I like a cup of coffee in the morning. Especially after I load it up with sugar and milk. But my routine is more hobby than habit; I’ve never come to rely on a daily caffeine jolt. In fact, if I didn’t have to stump off to work every morning, I could finish my coffee and immediately head back to bed.
But I know plenty of people who can’t get through the day without a steady supply of coffee, or tea, or soda, or chocolate. They need the buzz, and they don’t want the withdrawal headaches.
Now researchers from Carolina, Harvard, and five other institutions may have found out why some of us crave caffeine in great quantities while others get by on little or none.
Habitual caffeine consumption, says UNC epidemiologist Keri Monda, could be in your genes.
Monda and her colleagues analyzed the caffeine intake of some 47,000 people. Each person had filled out detailed questionnaires for years about the things they ate and drank, and each had given a DNA sample. The researchers looked at the entries for caffeinated coffee, tea, caffeinated sodas, and chocolate and compared the results with the participants’ genetic profiles.
Two genes jumped out at the researchers as having clear associations with habitual caffeine consumption. They’re called CYP1A2 and AHR. We all have them. One of their functions is to influence how our bodies metabolize caffeine and, possibly, the amounts each of us crave and consume.
People with certain variations of the genes tend to consume more caffeine, more often.
It could be that people who have the higher-caffeine-consumption genotype metabolize caffeine at a faster rate than others, Monda says, although their study didn’t extend to specific biologic functions.

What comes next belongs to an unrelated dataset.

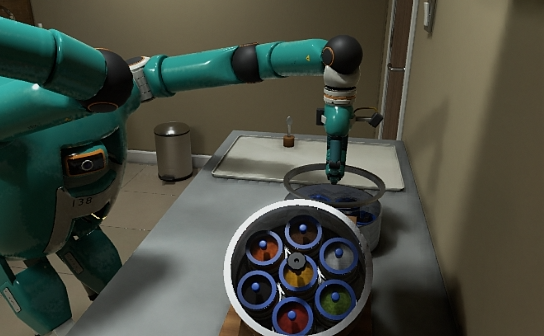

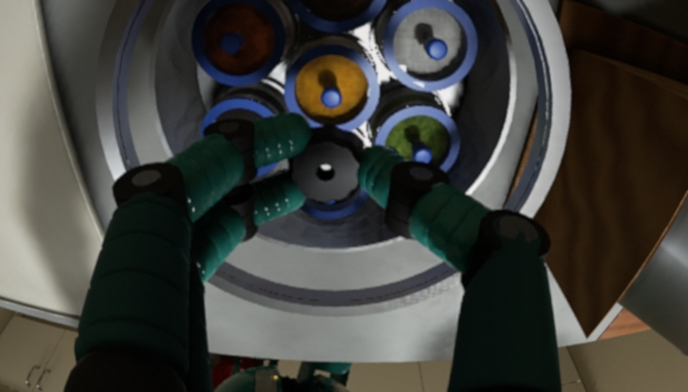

And that may mean some of us need more caffeine to get to or maintain the buzz, or even just to keep the withdrawal symptoms at bay.

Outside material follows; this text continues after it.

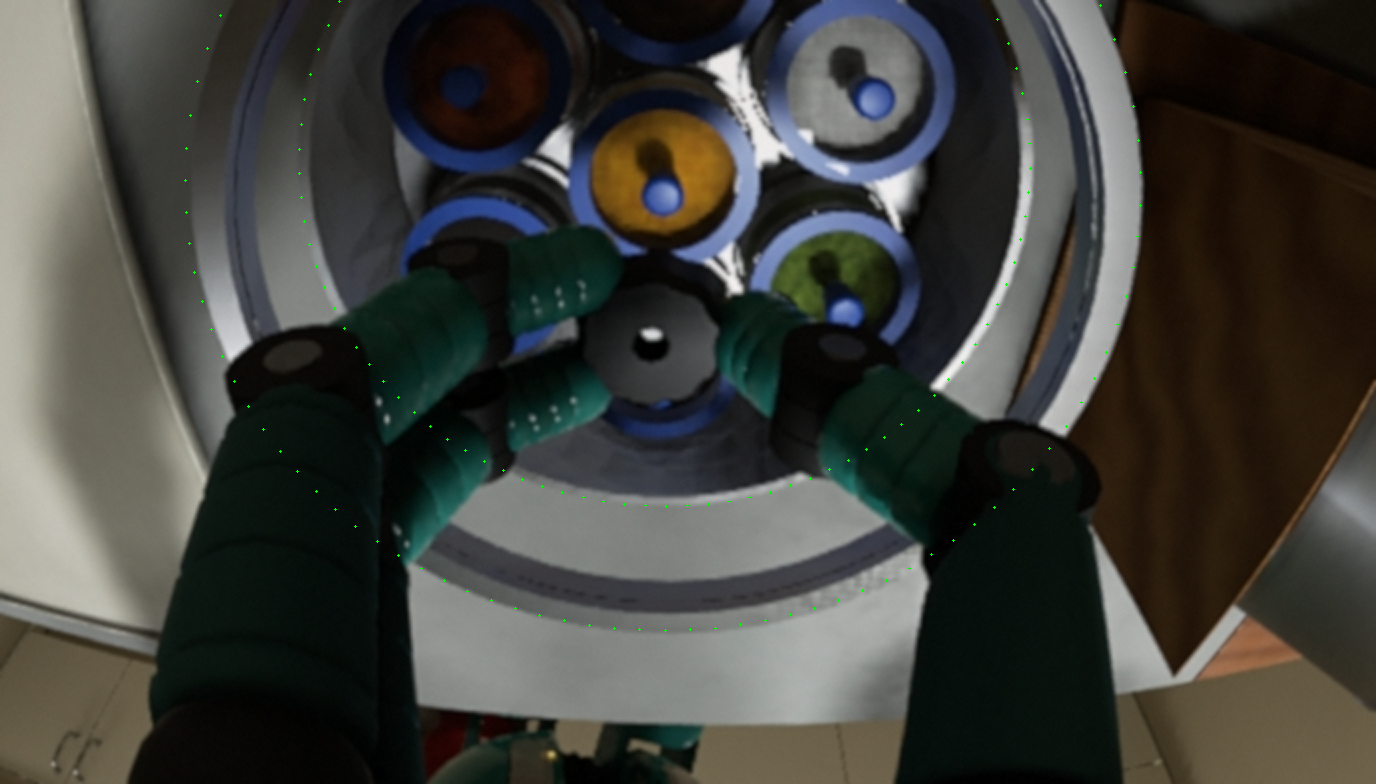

Harvard’s Marilyn Cornelis, the lead researcher on the study, says her own father drinks at least ten cups of coffee a day.
“He’s not trying to achieve pleasurable effects,” she told WebMD. “Rather, he’s trying to maintain levels as a means to avoid the withdrawal symptoms. Without a cup he’d wake up in the middle of the night with a headache.” Cornelis thinks there’s a good chance her father’s genetic profile has something to do with it.

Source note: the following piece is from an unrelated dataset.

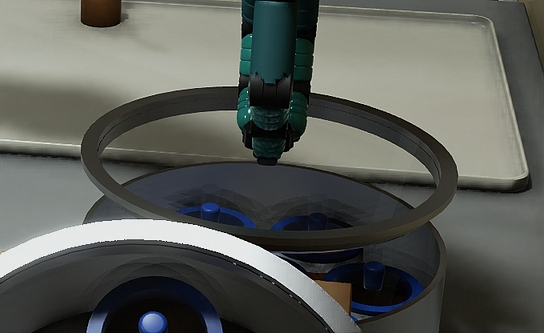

While studies over the years have shown that our social lives and demographics play a role in habitual caffeine consumption, scientists have long suspected a genetic component. There have been hints of it in studies of identical twins, including heritability estimates of 77 percent for heavy caffeine use.
But researchers have had a hard time pinning down specific genes that influence habitual use, dependency, and addiction. The exception is another popular stimulant: nicotine. Some studies have shown that habitual tobacco use is tied to certain gene variations. It’s likely that genes play a role in alcohol consumption and other behaviors, too, the study authors say.
The data Monda, Cornelis, and their colleagues analyzed was pooled from five epidemiological studies conducted between 1984 and 2001, including one based at UNC called ARIC (or the Atherosclerosis Risk in Communities Study). Vast amounts of data are now available from those studies and their 47,341 participants, including DNA samples from each. Now that more advanced genomic methods have come along, researchers are able to analyze the data in many different ways. The caffeine study is one small portion of the research possible with such a massive data set.
Caffeine is the most widely consumed psychoactive substance in the world. Nearly 90 percent of us eat or drink it every day. Americans spend some $40 billion on coffee every year.
Even so, we’ve never been sure how caffeine affects our health. Some studies have associated it with all kinds of benefits—lower risk of diabetes, liver cancer, Parkinson’s disease. Others have hinted that too much could be bad for us—higher risk of heart palpitations, high blood pressure, or even miscarriage and stillbirth. It’s possible that our individual genetic profiles determine whether caffeine is good for us or not.
This study doesn’t answer our big questions about caffeine’s health effects, but it is a stepping stone on the road to health care’s Shangri-la, also known as personalized medicine.
The results will give scientists a better understanding of the genetic mechanisms behind caffeine consumption, and that understanding can inform future studies. Other researchers will be able to use the genetic factors as variables in their own studies and, eventually, maybe even come to some concrete conclusions about how caffeine affects our health.
Chances are it’s different for each of us.